The Data Healing Workbook: Introducing: 'Digital Attachment Styles'
This journal is for anyone who suffers from FOPO (the Fear of Posting Online). 27-page document + free Digital Attachment Styles pamphlet below.
Introduction
This workbook is for anyone who suffers from FOPO (the Fear of Posting Online).
I am someone who came of age online, and who has seen some of the best and worst parts of the internet as a result. A lot of us know that social media is making us spiral, become more self-conscious and more judgemental. It’s become commonplace for people to take extended social media breaks, but the platforms are designed to have us coming back for more: more validation, more visibility, more connection, more opportunity, more engagement – and, most recently, more devastation.

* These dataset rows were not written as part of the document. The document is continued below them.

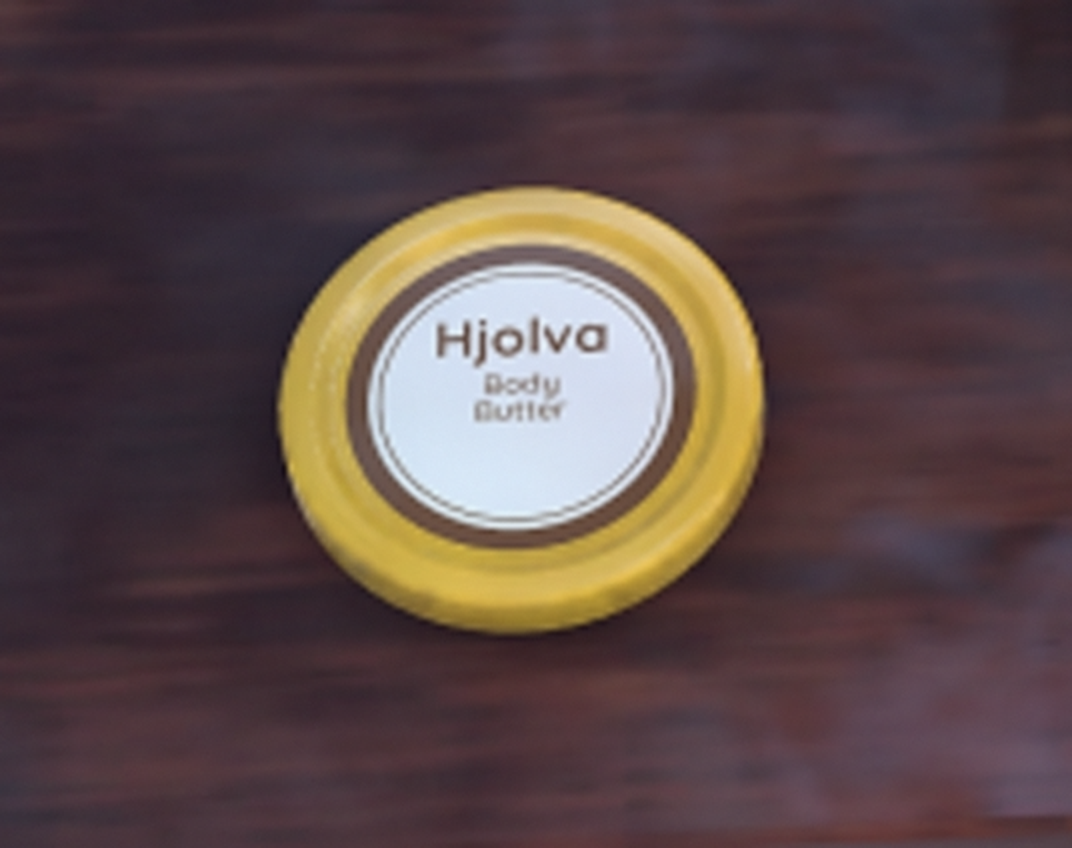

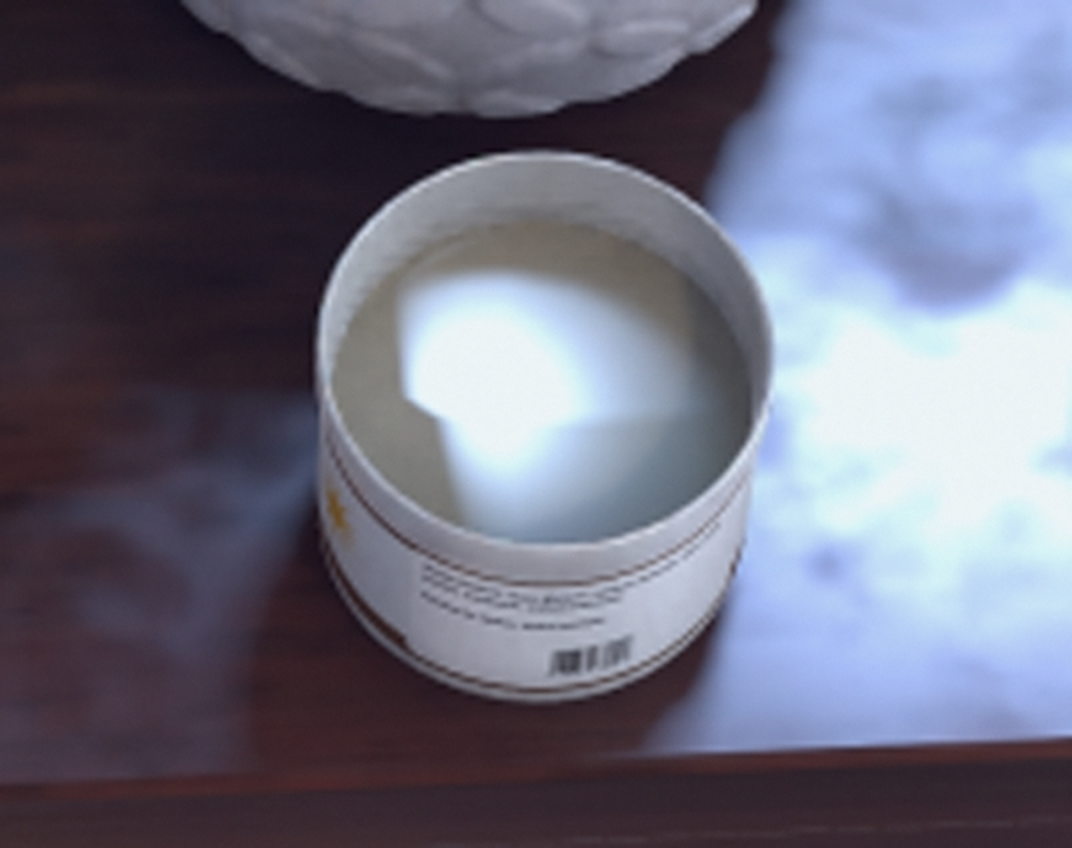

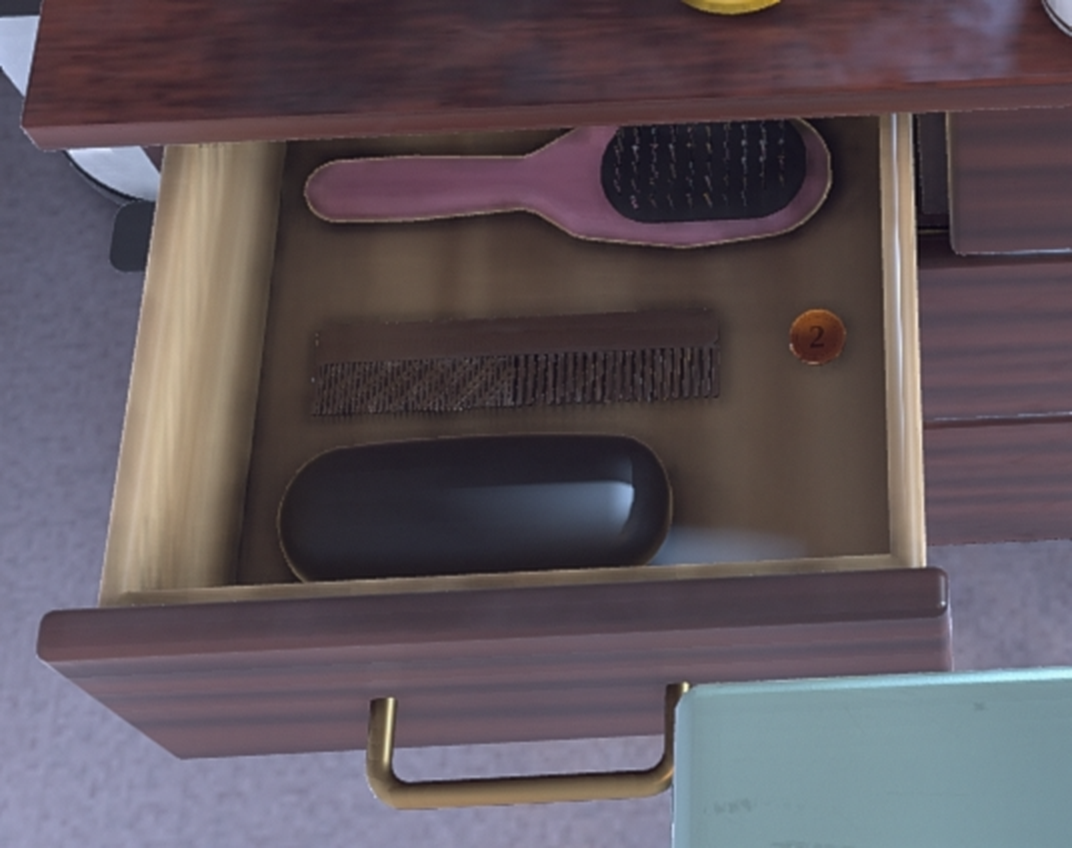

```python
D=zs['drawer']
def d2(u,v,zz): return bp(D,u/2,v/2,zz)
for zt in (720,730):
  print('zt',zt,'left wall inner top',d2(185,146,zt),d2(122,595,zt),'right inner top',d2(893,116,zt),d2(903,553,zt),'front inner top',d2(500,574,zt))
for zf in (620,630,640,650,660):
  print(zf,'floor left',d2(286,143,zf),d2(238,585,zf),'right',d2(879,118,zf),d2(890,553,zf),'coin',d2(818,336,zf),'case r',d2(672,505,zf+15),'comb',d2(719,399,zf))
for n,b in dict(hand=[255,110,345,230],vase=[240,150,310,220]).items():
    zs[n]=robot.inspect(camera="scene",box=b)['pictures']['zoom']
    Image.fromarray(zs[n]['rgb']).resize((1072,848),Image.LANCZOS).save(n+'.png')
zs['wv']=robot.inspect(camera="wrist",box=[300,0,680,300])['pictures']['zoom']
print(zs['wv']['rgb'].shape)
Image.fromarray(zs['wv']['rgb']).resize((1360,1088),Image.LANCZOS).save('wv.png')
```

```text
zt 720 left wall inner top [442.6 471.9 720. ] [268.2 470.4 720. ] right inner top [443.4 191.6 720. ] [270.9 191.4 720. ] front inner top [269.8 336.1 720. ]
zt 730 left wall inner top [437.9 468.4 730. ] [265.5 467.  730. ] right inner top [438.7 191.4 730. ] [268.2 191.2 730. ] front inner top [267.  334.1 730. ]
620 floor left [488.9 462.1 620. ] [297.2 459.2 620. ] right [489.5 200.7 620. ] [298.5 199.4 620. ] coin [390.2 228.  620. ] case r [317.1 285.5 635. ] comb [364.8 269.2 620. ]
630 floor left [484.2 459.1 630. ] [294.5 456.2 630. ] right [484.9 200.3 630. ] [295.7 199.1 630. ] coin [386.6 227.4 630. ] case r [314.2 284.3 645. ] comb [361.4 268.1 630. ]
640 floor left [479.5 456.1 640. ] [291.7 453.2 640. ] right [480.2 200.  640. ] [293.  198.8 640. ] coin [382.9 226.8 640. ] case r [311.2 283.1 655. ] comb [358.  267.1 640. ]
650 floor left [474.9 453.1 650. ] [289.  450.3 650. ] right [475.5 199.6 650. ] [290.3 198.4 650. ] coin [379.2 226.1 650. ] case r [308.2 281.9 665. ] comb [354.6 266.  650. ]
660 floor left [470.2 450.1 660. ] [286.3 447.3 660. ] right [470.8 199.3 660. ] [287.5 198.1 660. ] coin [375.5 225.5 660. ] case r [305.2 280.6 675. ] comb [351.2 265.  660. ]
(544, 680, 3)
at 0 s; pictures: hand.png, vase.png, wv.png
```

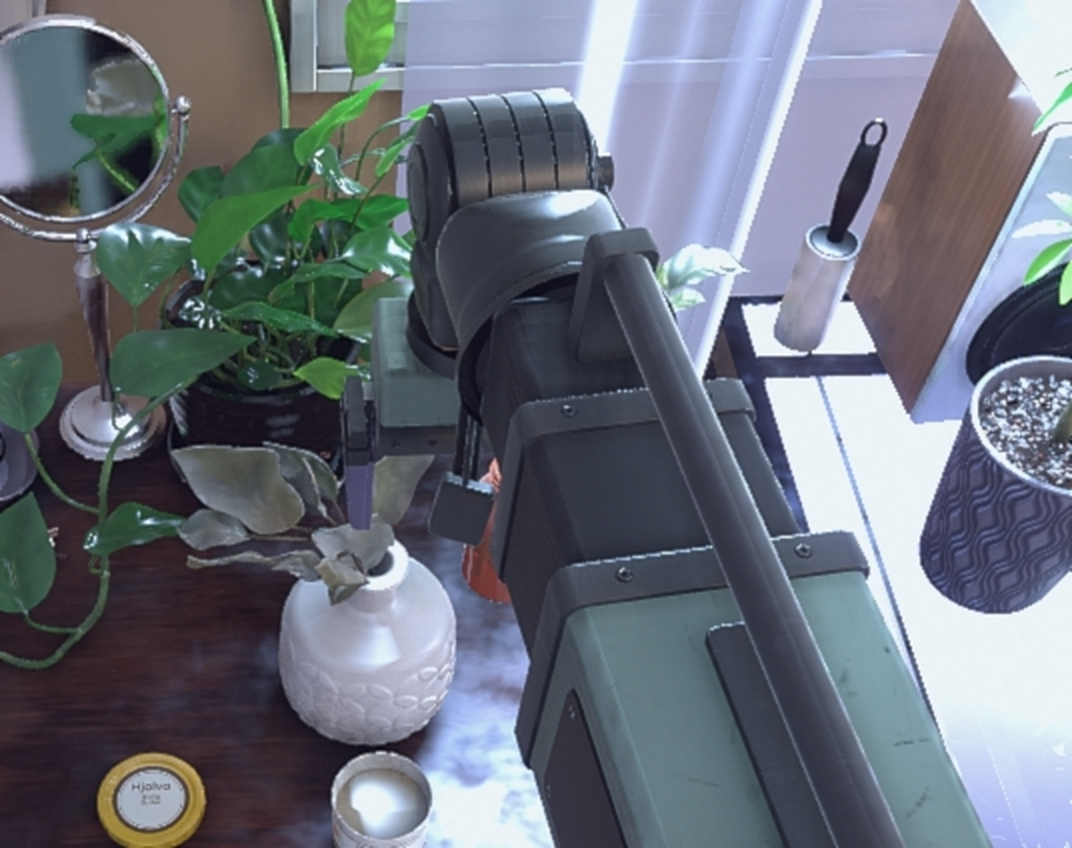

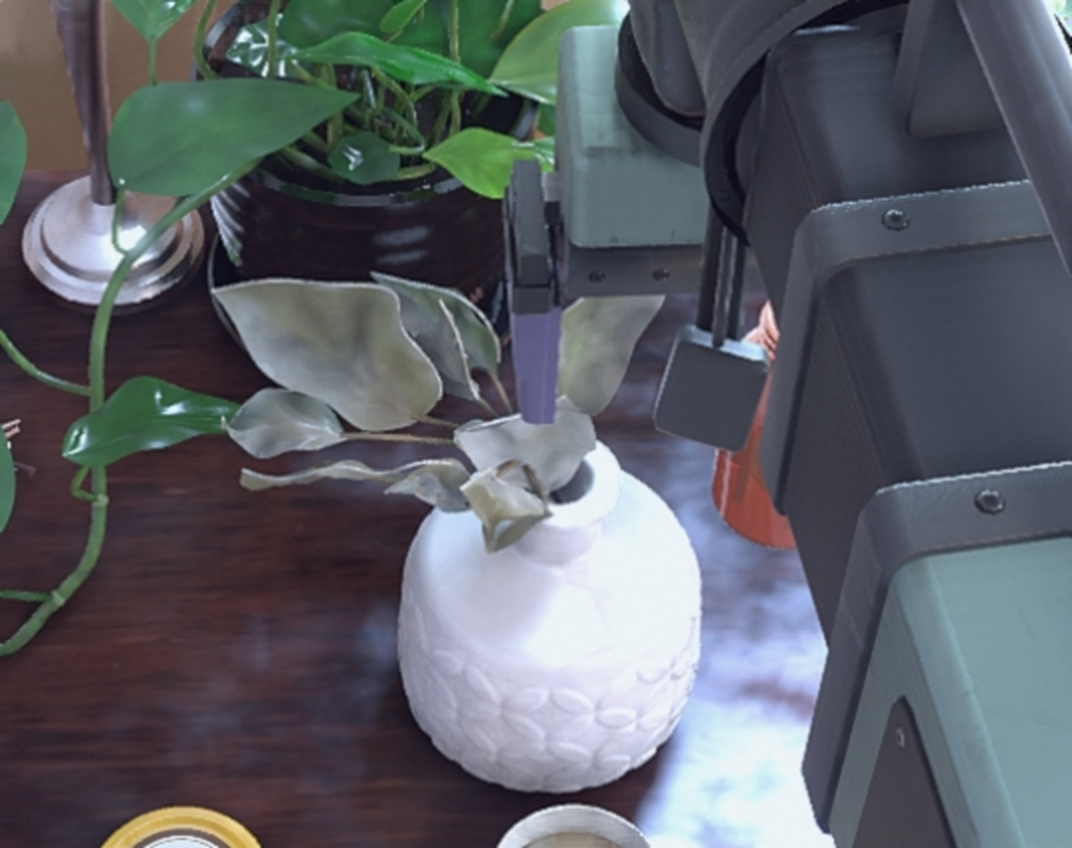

What happens if we think about our relationship to social media as just that: a relationship. As with any relationship, it has its highs and lows and is fundamentally built off of attachments. The majority of us use social media day-to-day, and over time have developed a relationship to unwritten social contracts.
Selfies are out, photo dumps are in.
Posing is out, blurry is in.
The rules are always changing. But who’s writing them, really?
This time last year, I started working on the Data Healing Journal. After years of spiraling on and about Instagram, I managed to land institutional support from Stanford’s Digital Civil Society Lab to put it all together. If you know me, you know how I feel about academia. I dropped out of Yale 7 years ago – largely because of data trauma – and my work since leaving college has revolved around grassroots spaces (which, to me, Instagram is part of – for better or for worse).
The journal was more or less finished by September, but just as I was gearing up to put it out in the world, the genocide in Gaza began and I put the project to the backburner out of necessity. Everything I thought about how leaving Instagram was essential for our liberation was challenged to its core, as people on the ground facing terror – from Gaza to Tigray – pleaded with the world to share about what was happening to them.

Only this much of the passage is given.